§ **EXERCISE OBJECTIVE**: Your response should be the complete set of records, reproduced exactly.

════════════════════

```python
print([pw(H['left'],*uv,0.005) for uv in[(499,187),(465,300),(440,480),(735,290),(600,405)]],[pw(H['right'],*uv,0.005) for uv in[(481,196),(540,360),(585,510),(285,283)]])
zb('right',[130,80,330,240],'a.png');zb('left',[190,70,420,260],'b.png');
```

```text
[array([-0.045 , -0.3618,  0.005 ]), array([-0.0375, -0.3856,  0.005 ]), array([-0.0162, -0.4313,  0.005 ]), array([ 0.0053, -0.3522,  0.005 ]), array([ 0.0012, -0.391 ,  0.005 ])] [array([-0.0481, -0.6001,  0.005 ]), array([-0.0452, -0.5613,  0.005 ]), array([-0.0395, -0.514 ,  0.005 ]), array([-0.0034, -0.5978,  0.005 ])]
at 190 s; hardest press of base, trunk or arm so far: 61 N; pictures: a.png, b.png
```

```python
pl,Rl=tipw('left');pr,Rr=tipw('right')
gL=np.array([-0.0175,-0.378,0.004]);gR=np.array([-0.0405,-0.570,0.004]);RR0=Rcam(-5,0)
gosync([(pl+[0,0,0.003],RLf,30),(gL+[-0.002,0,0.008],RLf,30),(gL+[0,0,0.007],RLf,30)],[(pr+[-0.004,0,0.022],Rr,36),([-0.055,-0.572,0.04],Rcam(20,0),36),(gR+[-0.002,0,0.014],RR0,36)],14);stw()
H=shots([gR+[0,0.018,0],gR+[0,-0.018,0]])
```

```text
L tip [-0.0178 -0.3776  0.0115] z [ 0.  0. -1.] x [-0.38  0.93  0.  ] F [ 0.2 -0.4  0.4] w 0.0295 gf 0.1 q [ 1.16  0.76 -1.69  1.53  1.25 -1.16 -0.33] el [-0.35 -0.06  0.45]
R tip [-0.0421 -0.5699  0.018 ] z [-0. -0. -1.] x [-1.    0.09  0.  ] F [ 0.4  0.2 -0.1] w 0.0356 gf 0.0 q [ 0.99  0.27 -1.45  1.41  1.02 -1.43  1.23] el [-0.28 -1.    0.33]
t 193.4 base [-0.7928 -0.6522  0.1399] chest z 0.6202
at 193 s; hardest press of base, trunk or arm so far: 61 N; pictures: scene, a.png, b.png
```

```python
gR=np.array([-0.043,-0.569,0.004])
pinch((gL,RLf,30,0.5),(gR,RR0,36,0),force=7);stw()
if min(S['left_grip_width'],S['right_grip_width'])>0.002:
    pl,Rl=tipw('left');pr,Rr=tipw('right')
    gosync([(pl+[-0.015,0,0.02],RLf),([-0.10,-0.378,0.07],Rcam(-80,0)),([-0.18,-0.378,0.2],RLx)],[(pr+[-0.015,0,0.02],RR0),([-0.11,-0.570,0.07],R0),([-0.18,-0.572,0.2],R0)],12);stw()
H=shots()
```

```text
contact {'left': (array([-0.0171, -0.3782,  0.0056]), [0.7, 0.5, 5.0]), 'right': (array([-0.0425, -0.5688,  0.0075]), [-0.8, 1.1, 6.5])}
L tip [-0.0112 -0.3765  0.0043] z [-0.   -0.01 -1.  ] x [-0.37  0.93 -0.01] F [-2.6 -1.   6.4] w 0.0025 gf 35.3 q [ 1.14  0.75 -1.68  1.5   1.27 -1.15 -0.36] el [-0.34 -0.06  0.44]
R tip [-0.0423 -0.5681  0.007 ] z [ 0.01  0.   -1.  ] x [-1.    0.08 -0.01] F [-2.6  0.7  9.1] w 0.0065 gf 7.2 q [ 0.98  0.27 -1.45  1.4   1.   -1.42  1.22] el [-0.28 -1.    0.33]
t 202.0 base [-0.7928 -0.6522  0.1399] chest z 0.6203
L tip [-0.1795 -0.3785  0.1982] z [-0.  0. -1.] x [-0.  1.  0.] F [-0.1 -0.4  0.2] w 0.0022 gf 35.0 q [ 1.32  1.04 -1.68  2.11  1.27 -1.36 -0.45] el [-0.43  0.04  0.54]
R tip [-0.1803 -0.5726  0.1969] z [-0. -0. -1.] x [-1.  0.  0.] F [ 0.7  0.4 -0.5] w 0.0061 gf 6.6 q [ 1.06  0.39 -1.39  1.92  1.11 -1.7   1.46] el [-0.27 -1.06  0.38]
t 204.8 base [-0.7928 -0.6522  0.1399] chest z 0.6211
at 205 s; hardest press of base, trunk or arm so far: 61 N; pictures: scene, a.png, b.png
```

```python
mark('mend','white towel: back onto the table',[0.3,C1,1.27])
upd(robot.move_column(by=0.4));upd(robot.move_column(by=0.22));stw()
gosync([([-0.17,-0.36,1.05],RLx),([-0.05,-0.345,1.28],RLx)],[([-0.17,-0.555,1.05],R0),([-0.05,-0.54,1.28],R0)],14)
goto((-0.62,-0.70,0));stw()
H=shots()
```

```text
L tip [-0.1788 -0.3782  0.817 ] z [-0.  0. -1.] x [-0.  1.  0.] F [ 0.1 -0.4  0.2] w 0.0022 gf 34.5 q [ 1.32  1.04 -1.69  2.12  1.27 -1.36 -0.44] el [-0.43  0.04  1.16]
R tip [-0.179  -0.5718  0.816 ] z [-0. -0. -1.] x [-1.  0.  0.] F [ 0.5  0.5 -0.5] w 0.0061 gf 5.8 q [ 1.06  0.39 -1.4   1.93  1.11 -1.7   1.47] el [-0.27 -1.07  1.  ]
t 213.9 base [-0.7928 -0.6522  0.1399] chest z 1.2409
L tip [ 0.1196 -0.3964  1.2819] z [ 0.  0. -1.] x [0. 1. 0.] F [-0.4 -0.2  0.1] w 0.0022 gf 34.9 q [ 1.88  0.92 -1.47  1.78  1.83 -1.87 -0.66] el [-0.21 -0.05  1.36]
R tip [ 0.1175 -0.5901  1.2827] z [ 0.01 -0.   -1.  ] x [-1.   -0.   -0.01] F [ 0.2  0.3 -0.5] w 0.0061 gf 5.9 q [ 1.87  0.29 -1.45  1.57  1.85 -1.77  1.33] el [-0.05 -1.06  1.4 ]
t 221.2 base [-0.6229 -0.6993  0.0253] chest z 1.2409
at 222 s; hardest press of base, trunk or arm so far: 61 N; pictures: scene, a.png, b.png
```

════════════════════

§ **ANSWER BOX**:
```python
print([pw(H['left'],*uv,0.005) for uv in[(499,187),(465,300),(440,480),(735,290),(600,405)]],[pw(H['right'],*uv,0.005) for uv in[(481,196),(540,360),(585,510),(285,283)]])
zb('right',[130,80,330,240],'a.png');zb('left',[190,70,420,260],'b.png');
```

```text
[array([-0.045 , -0.3618,  0.005 ]), array([-0.0375, -0.3856,  0.005 ]), array([-0.0162, -0.4313,  0.005 ]), array([ 0.0053, -0.3522,  0.005 ]), array([ 0.0012, -0.391 ,  0.005 ])] [array([-0.0481, -0.6001,  0.005 ]), array([-0.0452, -0.5613,  0.005 ]), array([-0.0395, -0.514 ,  0.005 ]), array([-0.0034, -0.5978,  0.005 ])]
at 190 s; hardest press of base, trunk or arm so far: 61 N; pictures: a.png, b.png
```

```python
pl,Rl=tipw('left');pr,Rr=tipw('right')
gL=np.array([-0.0175,-0.378,0.004]);gR=np.array([-0.0405,-0.570,0.004]);RR0=Rcam(-5,0)
gosync([(pl+[0,0,0.003],RLf,30),(gL+[-0.002,0,0.008],RLf,30),(gL+[0,0,0.007],RLf,30)],[(pr+[-0.004,0,0.022],Rr,36),([-0.055,-0.572,0.04],Rcam(20,0),36),(gR+[-0.002,0,0.014],RR0,36)],14);stw()
H=shots([gR+[0,0.018,0],gR+[0,-0.018,0]])
```

```text
L tip [-0.0178 -0.3776  0.0115] z [ 0.  0. -1.] x [-0.38  0.93  0.  ] F [ 0.2 -0.4  0.4] w 0.0295 gf 0.1 q [ 1.16  0.76 -1.69  1.53  1.25 -1.16 -0.33] el [-0.35 -0.06  0.45]
R tip [-0.0421 -0.5699  0.018 ] z [-0. -0. -1.] x [-1.    0.09  0.  ] F [ 0.4  0.2 -0.1] w 0.0356 gf 0.0 q [ 0.99  0.27 -1.45  1.41  1.02 -1.43  1.23] el [-0.28 -1.    0.33]
t 193.4 base [-0.7928 -0.6522  0.1399] chest z 0.6202
at 193 s; hardest press of base, trunk or arm so far: 61 N; pictures: scene, a.png, b.png
```

```python
gR=np.array([-0.043,-0.569,0.004])
pinch((gL,RLf,30,0.5),(gR,RR0,36,0),force=7);stw()
if min(S['left_grip_width'],S['right_grip_width'])>0.002:
    pl,Rl=tipw('left');pr,Rr=tipw('right')
    gosync([(pl+[-0.015,0,0.02],RLf),([-0.10,-0.378,0.07],Rcam(-80,0)),([-0.18,-0.378,0.2],RLx)],[(pr+[-0.015,0,0.02],RR0),([-0.11,-0.570,0.07],R0),([-0.18,-0.572,0.2],R0)],12);stw()
H=shots()
```

```text
contact {'left': (array([-0.0171, -0.3782,  0.0056]), [0.7, 0.5, 5.0]), 'right': (array([-0.0425, -0.5688,  0.0075]), [-0.8, 1.1, 6.5])}
L tip [-0.0112 -0.3765  0.0043] z [-0.   -0.01 -1.  ] x [-0.37  0.93 -0.01] F [-2.6 -1.   6.4] w 0.0025 gf 35.3 q [ 1.14  0.75 -1.68  1.5   1.27 -1.15 -0.36] el [-0.34 -0.06  0.44]
R tip [-0.0423 -0.5681  0.007 ] z [ 0.01  0.   -1.  ] x [-1.    0.08 -0.01] F [-2.6  0.7  9.1] w 0.0065 gf 7.2 q [ 0.98  0.27 -1.45  1.4   1.   -1.42  1.22] el [-0.28 -1.    0.33]
t 202.0 base [-0.7928 -0.6522  0.1399] chest z 0.6203
L tip [-0.1795 -0.3785  0.1982] z [-0.  0. -1.] x [-0.  1.  0.] F [-0.1 -0.4  0.2] w 0.0022 gf 35.0 q [ 1.32  1.04 -1.68  2.11  1.27 -1.36 -0.45] el [-0.43  0.04  0.54]
R tip [-0.1803 -0.5726  0.1969] z [-0. -0. -1.] x [-1.  0.  0.] F [ 0.7  0.4 -0.5] w 0.0061 gf 6.6 q [ 1.06  0.39 -1.39  1.92  1.11 -1.7   1.46] el [-0.27 -1.06  0.38]
t 204.8 base [-0.7928 -0.6522  0.1399] chest z 0.6211
at 205 s; hardest press of base, trunk or arm so far: 61 N; pictures: scene, a.png, b.png
```

```python
mark('mend','white towel: back onto the table',[0.3,C1,1.27])
upd(robot.move_column(by=0.4));upd(robot.move_column(by=0.22));stw()
gosync([([-0.17,-0.36,1.05],RLx),([-0.05,-0.345,1.28],RLx)],[([-0.17,-0.555,1.05],R0),([-0.05,-0.54,1.28],R0)],14)
goto((-0.62,-0.70,0));stw()
H=shots()
```

```text
L tip [-0.1788 -0.3782  0.817 ] z [-0.  0. -1.] x [-0.  1.  0.] F [ 0.1 -0.4  0.2] w 0.0022 gf 34.5 q [ 1.32  1.04 -1.69  2.12  1.27 -1.36 -0.44] el [-0.43  0.04  1.16]
R tip [-0.179  -0.5718  0.816 ] z [-0. -0. -1.] x [-1.  0.  0.] F [ 0.5  0.5 -0.5] w 0.0061 gf 5.8 q [ 1.06  0.39 -1.4   1.93  1.11 -1.7   1.47] el [-0.27 -1.07  1.  ]
t 213.9 base [-0.7928 -0.6522  0.1399] chest z 1.2409
L tip [ 0.1196 -0.3964  1.2819] z [ 0.  0. -1.] x [0. 1. 0.] F [-0.4 -0.2  0.1] w 0.0022 gf 34.9 q [ 1.88  0.92 -1.47  1.78  1.83 -1.87 -0.66] el [-0.21 -0.05  1.36]
R tip [ 0.1175 -0.5901  1.2827] z [ 0.01 -0.   -1.  ] x [-1.   -0.   -0.01] F [ 0.2  0.3 -0.5] w 0.0061 gf 5.9 q [ 1.87  0.29 -1.45  1.57  1.85 -1.77  1.33] el [-0.05 -1.06  1.4 ]
t 221.2 base [-0.6229 -0.6993  0.0253] chest z 1.2409
at 222 s; hardest press of base, trunk or arm so far: 61 N; pictures: scene, a.png, b.png
```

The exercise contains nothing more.